The USDA announced May 31 that its Commodity Credit Corporation will increase the price it pays for butter by 19.99 cents to $0.8548 per pound, and decrease the price of nonfat dry milk by 10.32 cents to 90 cents per pound, effective immediately.

The cheese prices will not change.

Dairy Farmers of America quickly voiced “disappointment and frustration” with USDA’s action.

“The economics of USDA’s decision will be felt immediately by dairy farmers over the next few months,” said Gary Hanman, president of the milk marketing cooperative. “According to industry figures, dairy farmers in every state will lose revenue.”

The USDA said its decision to change the butter and nonfat dry milk prices was based on an accumulation of nonfat dry milk stocks in quantities well above USDA’s ability to use the product; the level of expenditures to USDA, and significant market distortions.

“The government was clearly stockpiling surplus powder and had no plans for its use,” said Ken Bailey, assistant professor of dairy markets and policy at Penn State University.

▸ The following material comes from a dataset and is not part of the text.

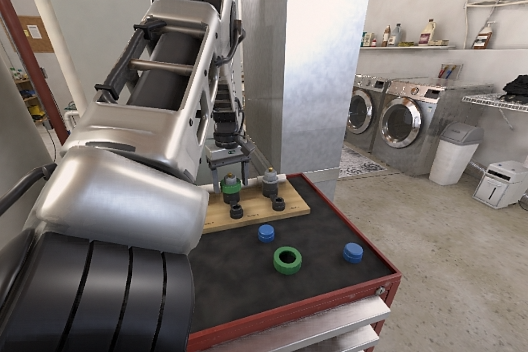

In fiscal year 2000, the USDA’s Commodity Credit Corporation purchased about 48 percent of domestic production of nonfat dry milk, Bailey said. And, as of April 1 of this year the CCC reportedly had 772 million pounds of nonfat dry milk on hand – equal to year’s worth of domestic use.

How it works.

The support price program works by offering to purchase surplus amounts of cheese, butter and nonfat dry milk at specified prices. These prices are computed in relation to the $9.90 support price for milk.

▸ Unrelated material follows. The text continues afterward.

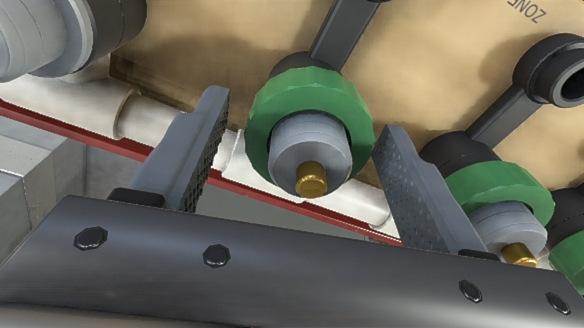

Bailey said the price support program has a direct impact on farm-gate milk prices. Last year, for example, cheese prices fell below the CCC purchase price for cheese. Yet few cheese plants in the West wanted to sell cheese to the government.

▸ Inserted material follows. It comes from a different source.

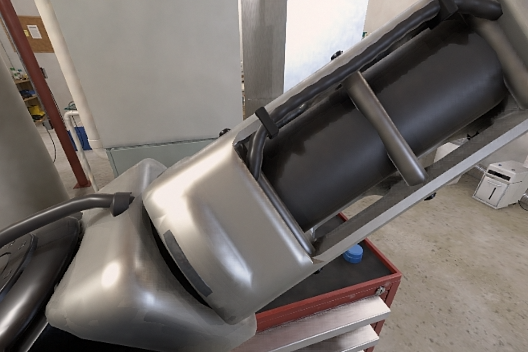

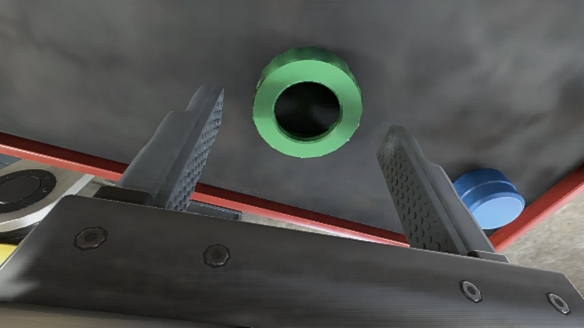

“Nonetheless, it did provide a psychological support to cheese,” Bailey said. “That, in turn, kept the Class III price of milk from free falling below $8.57 per hundredweight. That provided minimum support to all federal orders that had Class III sales.”

Adjustment necessary.

Bailey said the price support program had a high level of support for nonfat dry milk at $1.01 per pound, a level many in industry argued was “too high.”

“This distortion in prices resulted in very limited commercial use for nonfat dry milk,” Bailey said. “Imports of Milk Protein Concentrates, or MPCs, increased into the United States in reaction to the high price of nonfat dry milk.”

The high powder price also unintentionally raised the Class IV price of milk used for nonfat dry milk and butter production, and a higher Class IV price also raised the Class II and Class I prices. Thus producers in federal orders with significant sales of milk used for Class I, II and IV purposes (i.e. the Northeast and Southeast) received higher farm-gate milk prices.

“The farm price impact of this adjustment is not as clear as some might argue,” Bailey said. The National Milk Producers Federation released a report that states this move will lower the Class IV price by 90 cents per hundredweight and reduce dairy farm income nationwide by $818 million. This analysis assumes that nonfat dry milk prices will fall 10.3 cents per pound to 90 cents for the rest of the year.

“It is likely that this will not occur because the export market for powder is very tight right now,” Bailey said. “Europe has very limited supplies of powder due to the outbreak of foot and mouth disease. World prices for nonfat dry milk are close to $1 per pound. And, because of the price adjustment by USDA, U.S. prices are now very competitive in world markets.”

The 2001 Appropriations Bill extended the price support program through calendar year 2001 at the 2000 support price of $9.90 per hundredweight of milk with an annual average milk fat content of 3.67 percent.